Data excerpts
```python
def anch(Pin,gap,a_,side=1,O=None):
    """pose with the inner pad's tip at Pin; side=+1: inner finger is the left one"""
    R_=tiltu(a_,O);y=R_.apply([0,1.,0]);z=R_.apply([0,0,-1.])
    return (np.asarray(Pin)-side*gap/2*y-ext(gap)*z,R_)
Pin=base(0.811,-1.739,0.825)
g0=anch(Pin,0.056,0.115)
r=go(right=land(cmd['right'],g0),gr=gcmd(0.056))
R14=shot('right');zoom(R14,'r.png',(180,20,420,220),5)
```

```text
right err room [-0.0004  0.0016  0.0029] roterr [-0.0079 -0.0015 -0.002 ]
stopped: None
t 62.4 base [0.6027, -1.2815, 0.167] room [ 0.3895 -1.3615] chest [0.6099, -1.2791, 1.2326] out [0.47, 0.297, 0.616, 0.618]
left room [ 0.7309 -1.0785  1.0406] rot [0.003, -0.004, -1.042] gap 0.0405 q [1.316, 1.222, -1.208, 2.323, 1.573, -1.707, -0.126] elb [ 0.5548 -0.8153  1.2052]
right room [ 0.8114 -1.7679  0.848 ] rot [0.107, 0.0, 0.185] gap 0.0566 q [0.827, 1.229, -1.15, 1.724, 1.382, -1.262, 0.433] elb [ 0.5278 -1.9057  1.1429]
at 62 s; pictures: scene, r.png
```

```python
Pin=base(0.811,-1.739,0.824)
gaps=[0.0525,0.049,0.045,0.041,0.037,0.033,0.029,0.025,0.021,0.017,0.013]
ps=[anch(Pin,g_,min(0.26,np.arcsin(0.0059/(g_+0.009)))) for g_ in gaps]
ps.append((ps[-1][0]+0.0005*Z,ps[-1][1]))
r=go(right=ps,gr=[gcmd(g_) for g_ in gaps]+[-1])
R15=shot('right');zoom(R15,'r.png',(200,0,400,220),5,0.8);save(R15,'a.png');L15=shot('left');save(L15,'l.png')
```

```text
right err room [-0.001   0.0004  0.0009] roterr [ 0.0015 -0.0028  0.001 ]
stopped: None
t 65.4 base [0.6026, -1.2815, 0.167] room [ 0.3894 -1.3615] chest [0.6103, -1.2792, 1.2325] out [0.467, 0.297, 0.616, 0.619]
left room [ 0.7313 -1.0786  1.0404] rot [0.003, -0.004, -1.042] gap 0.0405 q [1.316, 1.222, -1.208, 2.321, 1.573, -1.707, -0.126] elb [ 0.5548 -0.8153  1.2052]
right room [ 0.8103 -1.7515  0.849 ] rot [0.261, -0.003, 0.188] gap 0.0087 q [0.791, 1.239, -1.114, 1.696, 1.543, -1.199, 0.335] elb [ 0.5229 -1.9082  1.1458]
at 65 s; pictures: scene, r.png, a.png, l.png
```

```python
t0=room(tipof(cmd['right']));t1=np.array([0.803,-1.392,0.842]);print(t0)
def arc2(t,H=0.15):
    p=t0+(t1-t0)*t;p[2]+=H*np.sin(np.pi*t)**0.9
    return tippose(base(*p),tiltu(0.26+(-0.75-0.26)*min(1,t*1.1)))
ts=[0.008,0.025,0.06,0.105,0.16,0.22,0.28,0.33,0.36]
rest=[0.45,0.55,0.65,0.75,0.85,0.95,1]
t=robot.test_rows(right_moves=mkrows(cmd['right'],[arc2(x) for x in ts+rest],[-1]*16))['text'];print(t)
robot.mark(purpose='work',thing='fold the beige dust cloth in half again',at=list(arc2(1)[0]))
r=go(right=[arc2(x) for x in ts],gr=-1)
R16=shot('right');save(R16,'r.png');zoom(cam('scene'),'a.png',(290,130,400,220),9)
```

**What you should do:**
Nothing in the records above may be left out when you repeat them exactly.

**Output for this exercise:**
```python
def anch(Pin,gap,a_,side=1,O=None):
    """pose with the inner pad's tip at Pin; side=+1: inner finger is the left one"""
    R_=tiltu(a_,O);y=R_.apply([0,1.,0]);z=R_.apply([0,0,-1.])
    return (np.asarray(Pin)-side*gap/2*y-ext(gap)*z,R_)
Pin=base(0.811,-1.739,0.825)
g0=anch(Pin,0.056,0.115)
r=go(right=land(cmd['right'],g0),gr=gcmd(0.056))
R14=shot('right');zoom(R14,'r.png',(180,20,420,220),5)
```

```text
right err room [-0.0004  0.0016  0.0029] roterr [-0.0079 -0.0015 -0.002 ]
stopped: None
t 62.4 base [0.6027, -1.2815, 0.167] room [ 0.3895 -1.3615] chest [0.6099, -1.2791, 1.2326] out [0.47, 0.297, 0.616, 0.618]
left room [ 0.7309 -1.0785  1.0406] rot [0.003, -0.004, -1.042] gap 0.0405 q [1.316, 1.222, -1.208, 2.323, 1.573, -1.707, -0.126] elb [ 0.5548 -0.8153  1.2052]
right room [ 0.8114 -1.7679  0.848 ] rot [0.107, 0.0, 0.185] gap 0.0566 q [0.827, 1.229, -1.15, 1.724, 1.382, -1.262, 0.433] elb [ 0.5278 -1.9057  1.1429]
at 62 s; pictures: scene, r.png
```

```python
Pin=base(0.811,-1.739,0.824)
gaps=[0.0525,0.049,0.045,0.041,0.037,0.033,0.029,0.025,0.021,0.017,0.013]
ps=[anch(Pin,g_,min(0.26,np.arcsin(0.0059/(g_+0.009)))) for g_ in gaps]
ps.append((ps[-1][0]+0.0005*Z,ps[-1][1]))
r=go(right=ps,gr=[gcmd(g_) for g_ in gaps]+[-1])
R15=shot('right');zoom(R15,'r.png',(200,0,400,220),5,0.8);save(R15,'a.png');L15=shot('left');save(L15,'l.png')
```

```text
right err room [-0.001   0.0004  0.0009] roterr [ 0.0015 -0.0028  0.001 ]
stopped: None
t 65.4 base [0.6026, -1.2815, 0.167] room [ 0.3894 -1.3615] chest [0.6103, -1.2792, 1.2325] out [0.467, 0.297, 0.616, 0.619]
left room [ 0.7313 -1.0786  1.0404] rot [0.003, -0.004, -1.042] gap 0.0405 q [1.316, 1.222, -1.208, 2.321, 1.573, -1.707, -0.126] elb [ 0.5548 -0.8153  1.2052]
right room [ 0.8103 -1.7515  0.849 ] rot [0.261, -0.003, 0.188] gap 0.0087 q [0.791, 1.239, -1.114, 1.696, 1.543, -1.199, 0.335] elb [ 0.5229 -1.9082  1.1458]
at 65 s; pictures: scene, r.png, a.png, l.png
```

```python
t0=room(tipof(cmd['right']));t1=np.array([0.803,-1.392,0.842]);print(t0)
def arc2(t,H=0.15):
    p=t0+(t1-t0)*t;p[2]+=H*np.sin(np.pi*t)**0.9
    return tippose(base(*p),tiltu(0.26+(-0.75-0.26)*min(1,t*1.1)))
ts=[0.008,0.025,0.06,0.105,0.16,0.22,0.28,0.33,0.36]
rest=[0.45,0.55,0.65,0.75,0.85,0.95,1]
t=robot.test_rows(right_moves=mkrows(cmd['right'],[arc2(x) for x in ts+rest],[-1]*16))['text'];print(t)
robot.mark(purpose='work',thing='fold the beige dust cloth in half again',at=list(arc2(1)[0]))
r=go(right=[arc2(x) for x in ts],gr=-1)
R16=shot('right');save(R16,'r.png');zoom(cam('scene'),'a.png',(290,130,400,220),9)
```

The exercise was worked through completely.